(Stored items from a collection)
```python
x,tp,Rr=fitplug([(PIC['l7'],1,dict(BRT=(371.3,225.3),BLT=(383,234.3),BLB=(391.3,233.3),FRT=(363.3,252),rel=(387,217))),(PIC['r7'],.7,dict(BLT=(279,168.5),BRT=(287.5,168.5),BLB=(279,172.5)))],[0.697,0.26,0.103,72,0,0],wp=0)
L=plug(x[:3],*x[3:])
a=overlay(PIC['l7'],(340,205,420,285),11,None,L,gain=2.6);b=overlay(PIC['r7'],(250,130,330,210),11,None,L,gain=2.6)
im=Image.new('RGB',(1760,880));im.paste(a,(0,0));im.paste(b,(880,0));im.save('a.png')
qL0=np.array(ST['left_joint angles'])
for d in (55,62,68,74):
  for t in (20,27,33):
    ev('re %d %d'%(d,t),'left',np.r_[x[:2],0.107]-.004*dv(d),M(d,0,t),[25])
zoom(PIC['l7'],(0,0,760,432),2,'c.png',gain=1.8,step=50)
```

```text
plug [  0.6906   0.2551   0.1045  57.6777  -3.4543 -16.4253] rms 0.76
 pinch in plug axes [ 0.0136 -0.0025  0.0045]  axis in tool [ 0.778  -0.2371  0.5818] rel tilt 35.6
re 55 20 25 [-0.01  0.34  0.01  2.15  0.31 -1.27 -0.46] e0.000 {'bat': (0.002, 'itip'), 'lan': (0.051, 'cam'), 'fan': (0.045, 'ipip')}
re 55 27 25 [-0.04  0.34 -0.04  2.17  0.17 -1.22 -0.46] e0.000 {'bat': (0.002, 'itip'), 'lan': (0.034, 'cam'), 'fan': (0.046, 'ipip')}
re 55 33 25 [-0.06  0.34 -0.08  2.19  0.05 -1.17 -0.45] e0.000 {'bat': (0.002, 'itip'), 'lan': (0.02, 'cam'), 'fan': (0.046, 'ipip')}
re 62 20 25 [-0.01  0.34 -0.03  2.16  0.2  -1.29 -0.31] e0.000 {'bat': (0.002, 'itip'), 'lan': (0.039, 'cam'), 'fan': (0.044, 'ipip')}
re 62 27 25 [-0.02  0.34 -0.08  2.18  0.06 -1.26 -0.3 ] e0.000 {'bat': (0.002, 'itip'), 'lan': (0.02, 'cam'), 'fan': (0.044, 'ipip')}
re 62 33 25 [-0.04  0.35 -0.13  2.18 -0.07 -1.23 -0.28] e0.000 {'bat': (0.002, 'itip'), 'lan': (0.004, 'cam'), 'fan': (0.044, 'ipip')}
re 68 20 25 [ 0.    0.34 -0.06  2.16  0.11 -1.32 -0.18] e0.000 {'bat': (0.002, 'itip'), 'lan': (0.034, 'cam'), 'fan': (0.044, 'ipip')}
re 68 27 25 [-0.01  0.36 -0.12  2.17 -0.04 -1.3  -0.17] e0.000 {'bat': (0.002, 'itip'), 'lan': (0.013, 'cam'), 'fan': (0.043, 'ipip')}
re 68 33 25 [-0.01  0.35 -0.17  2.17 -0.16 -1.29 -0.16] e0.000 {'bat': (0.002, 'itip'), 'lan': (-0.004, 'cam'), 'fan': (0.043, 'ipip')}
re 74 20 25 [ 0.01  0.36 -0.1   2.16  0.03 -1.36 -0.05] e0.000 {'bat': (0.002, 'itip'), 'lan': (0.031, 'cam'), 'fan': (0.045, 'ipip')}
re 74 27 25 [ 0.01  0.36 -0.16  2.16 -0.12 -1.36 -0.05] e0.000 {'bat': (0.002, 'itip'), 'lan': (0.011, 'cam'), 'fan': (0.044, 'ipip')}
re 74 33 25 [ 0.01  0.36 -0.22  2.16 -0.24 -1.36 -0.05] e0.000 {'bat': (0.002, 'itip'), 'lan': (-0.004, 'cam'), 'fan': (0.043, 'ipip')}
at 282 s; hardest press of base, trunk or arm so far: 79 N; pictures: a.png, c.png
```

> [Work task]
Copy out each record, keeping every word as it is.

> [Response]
```python
x,tp,Rr=fitplug([(PIC['l7'],1,dict(BRT=(371.3,225.3),BLT=(383,234.3),BLB=(391.3,233.3),FRT=(363.3,252),rel=(387,217))),(PIC['r7'],.7,dict(BLT=(279,168.5),BRT=(287.5,168.5),BLB=(279,172.5)))],[0.697,0.26,0.103,72,0,0],wp=0)
L=plug(x[:3],*x[3:])
a=overlay(PIC['l7'],(340,205,420,285),11,None,L,gain=2.6);b=overlay(PIC['r7'],(250,130,330,210),11,None,L,gain=2.6)
im=Image.new('RGB',(1760,880));im.paste(a,(0,0));im.paste(b,(880,0));im.save('a.png')
qL0=np.array(ST['left_joint angles'])
for d in (55,62,68,74):
  for t in (20,27,33):
    ev('re %d %d'%(d,t),'left',np.r_[x[:2],0.107]-.004*dv(d),M(d,0,t),[25])
zoom(PIC['l7'],(0,0,760,432),2,'c.png',gain=1.8,step=50)
```

```text
plug [  0.6906   0.2551   0.1045  57.6777  -3.4543 -16.4253] rms 0.76
 pinch in plug axes [ 0.0136 -0.0025  0.0045]  axis in tool [ 0.778  -0.2371  0.5818] rel tilt 35.6
re 55 20 25 [-0.01  0.34  0.01  2.15  0.31 -1.27 -0.46] e0.000 {'bat': (0.002, 'itip'), 'lan': (0.051, 'cam'), 'fan': (0.045, 'ipip')}
re 55 27 25 [-0.04  0.34 -0.04  2.17  0.17 -1.22 -0.46] e0.000 {'bat': (0.002, 'itip'), 'lan': (0.034, 'cam'), 'fan': (0.046, 'ipip')}
re 55 33 25 [-0.06  0.34 -0.08  2.19  0.05 -1.17 -0.45] e0.000 {'bat': (0.002, 'itip'), 'lan': (0.02, 'cam'), 'fan': (0.046, 'ipip')}
re 62 20 25 [-0.01  0.34 -0.03  2.16  0.2  -1.29 -0.31] e0.000 {'bat': (0.002, 'itip'), 'lan': (0.039, 'cam'), 'fan': (0.044, 'ipip')}
re 62 27 25 [-0.02  0.34 -0.08  2.18  0.06 -1.26 -0.3 ] e0.000 {'bat': (0.002, 'itip'), 'lan': (0.02, 'cam'), 'fan': (0.044, 'ipip')}
re 62 33 25 [-0.04  0.35 -0.13  2.18 -0.07 -1.23 -0.28] e0.000 {'bat': (0.002, 'itip'), 'lan': (0.004, 'cam'), 'fan': (0.044, 'ipip')}
re 68 20 25 [ 0.    0.34 -0.06  2.16  0.11 -1.32 -0.18] e0.000 {'bat': (0.002, 'itip'), 'lan': (0.034, 'cam'), 'fan': (0.044, 'ipip')}
re 68 27 25 [-0.01  0.36 -0.12  2.17 -0.04 -1.3  -0.17] e0.000 {'bat': (0.002, 'itip'), 'lan': (0.013, 'cam'), 'fan': (0.043, 'ipip')}
re 68 33 25 [-0.01  0.35 -0.17  2.17 -0.16 -1.29 -0.16] e0.000 {'bat': (0.002, 'itip'), 'lan': (-0.004, 'cam'), 'fan': (0.043, 'ipip')}
re 74 20 25 [ 0.01  0.36 -0.1   2.16  0.03 -1.36 -0.05] e0.000 {'bat': (0.002, 'itip'), 'lan': (0.031, 'cam'), 'fan': (0.045, 'ipip')}
re 74 27 25 [ 0.01  0.36 -0.16  2.16 -0.12 -1.36 -0.05] e0.000 {'bat': (0.002, 'itip'), 'lan': (0.011, 'cam'), 'fan': (0.044, 'ipip')}
re 74 33 25 [ 0.01  0.36 -0.22  2.16 -0.24 -1.36 -0.05] e0.000 {'bat': (0.002, 'itip'), 'lan': (-0.004, 'cam'), 'fan': (0.043, 'ipip')}
at 282 s; hardest press of base, trunk or arm so far: 79 N; pictures: a.png, c.png
```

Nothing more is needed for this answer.